Меня не пустили в «зало», потому что у меня не было партбилета, а его у меня не было, потому что я была комсомолкой. Не было у меня и приглашения на партконференцию. Одним словом, я была здесь никто и звали меня никак.
Я топталась на крыльце с сознанием сорванного задания, когда ко мне подошел мой сопровождающий.
– Справились? – спросил он насмешливо.
– Почти, – сказала я. – Мне бы еще секретаря райкома и директора интерната.
– Не те у вас вопросы, чтоб отрывать человека от дел. Идемте в столовую, поедим и поедем. Если приедем раньше поезда, вы там посидите. У нас вокзал теплый.
Почему я сомнамбулически слушаюсь этого человека? Оттого что он спас меня от волков?
Нам дали обед. Я вдруг поняла, что хочу есть, и сильно. Он смотрел на меня с интересом, и я думала, что после обеда спрошу, наконец, его имя и кто он есть. Но спросила я о другом.
– Вы ощущаете, живя здесь, какая мощь у степи? Она и дышит, и вздымается…
– Ох эти журналисты. Ремонт сельхозтехники ребром стоит. В поликлинике сломался рентген. Вот напишите, что нам нужен рентген, что это не чья-то кляуза, а реальная вещь, необходимая каждый день.
Я идиотка. Что такое рентген?
Меня торопливо сажают в сани, укутав тем же кожухом. Меня практически силой вывозят, не дав ни в чем разобраться. Райком свирепо занят рентгеном – ах, вспомнила, что это такое, – чтобы еще отвлекаться на дурацкие письма разных идиотов. Директор интерната? Он тоже на партактиве. А где же ему быть? Он же директор.
Днем волки нас не сопровождали. И не было изысканного мата. Я оставила кожух в возке, и он отвел меня в вокзал, где, как выяснилось, был уже на меня билет. Я полезла было за деньгами, но он меня остановил: «Какая там у вас зарплата?..»
Мой поезд должен был прийти через полтора часа.
– Мы с вами так и не познакомились, – сказала я. – Как вас зовут? И кем вы работаете?
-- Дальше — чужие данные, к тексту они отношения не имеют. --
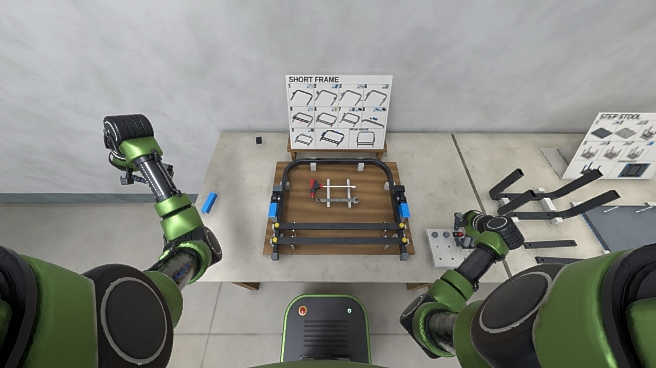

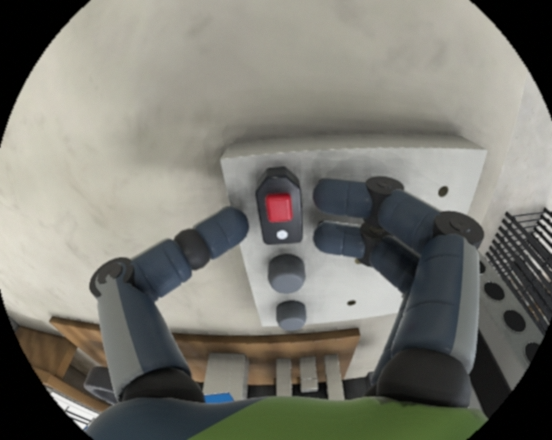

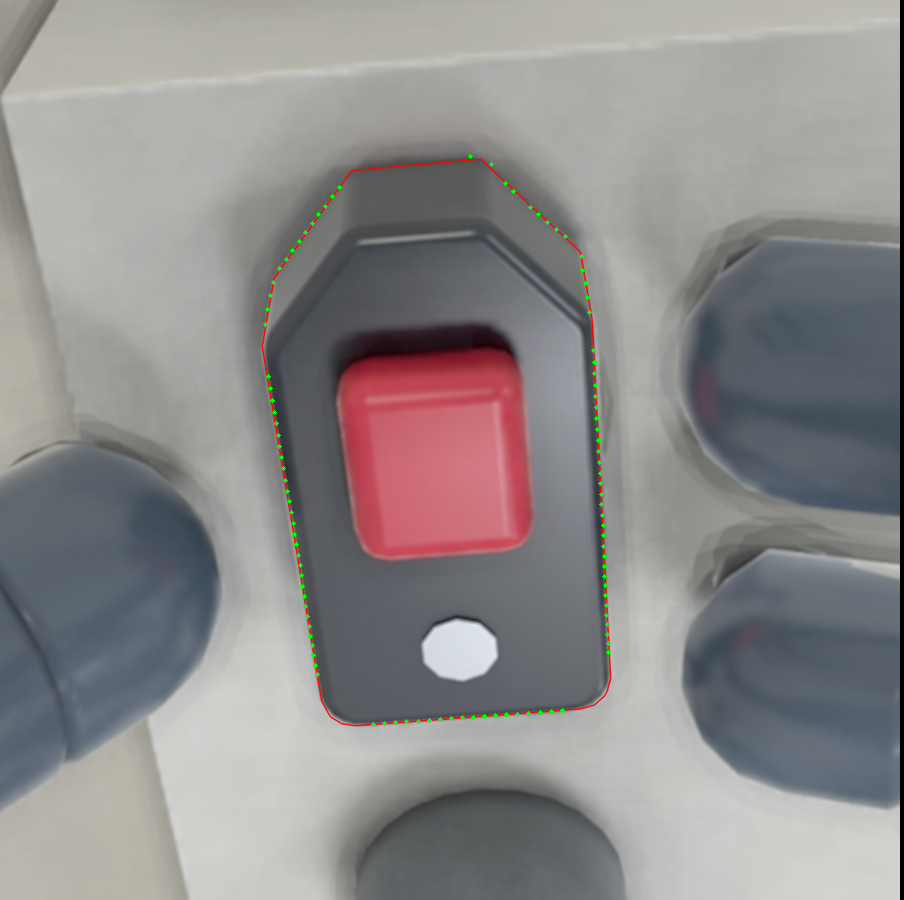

Он смотрел долго и насмешливо. А потом сказал:
– Я тот самый директор убогих. Я знал, что эта старая дура написала на меня телегу, и я вас перехватил. Вы видели ребенка? Он мог быть моим? Они там в интернате трахаются друг с другом, с рабочими, с мастерами. И что? Я им буду мешать? Какие еще у них в жизни радости? Я тоже не безгрешен, но не в этом случае. Сына хозяйки видели? Смышленый такой парень, пойдет по комсомольской линии. Вот он мой сын. У меня здоровое семя, и я его куда попадя не кидаю. Вот вас хотел на столе трахнуть, но это потом такая неприятность на голову… вы того не стоите. Писать вам не о чем. Ублюдки размножаются по правилам своего ублюдства. Нечего нормальным людям совать в это нос. У нас тут волки. Знаете, сколько их тут? Запомните это, девушка, и забудьте сюда дорогу. Перехвачу любого. Но не каждого довезу через степь. Вы ее правильно почувствовали. Она помощней гор будет, посильней океана. Ну, ладно. Пока, барышня. Отдадим младенца в спецучреждение. А Костик, сынок мой, с двумя бабами разберется лучше всякой прессы.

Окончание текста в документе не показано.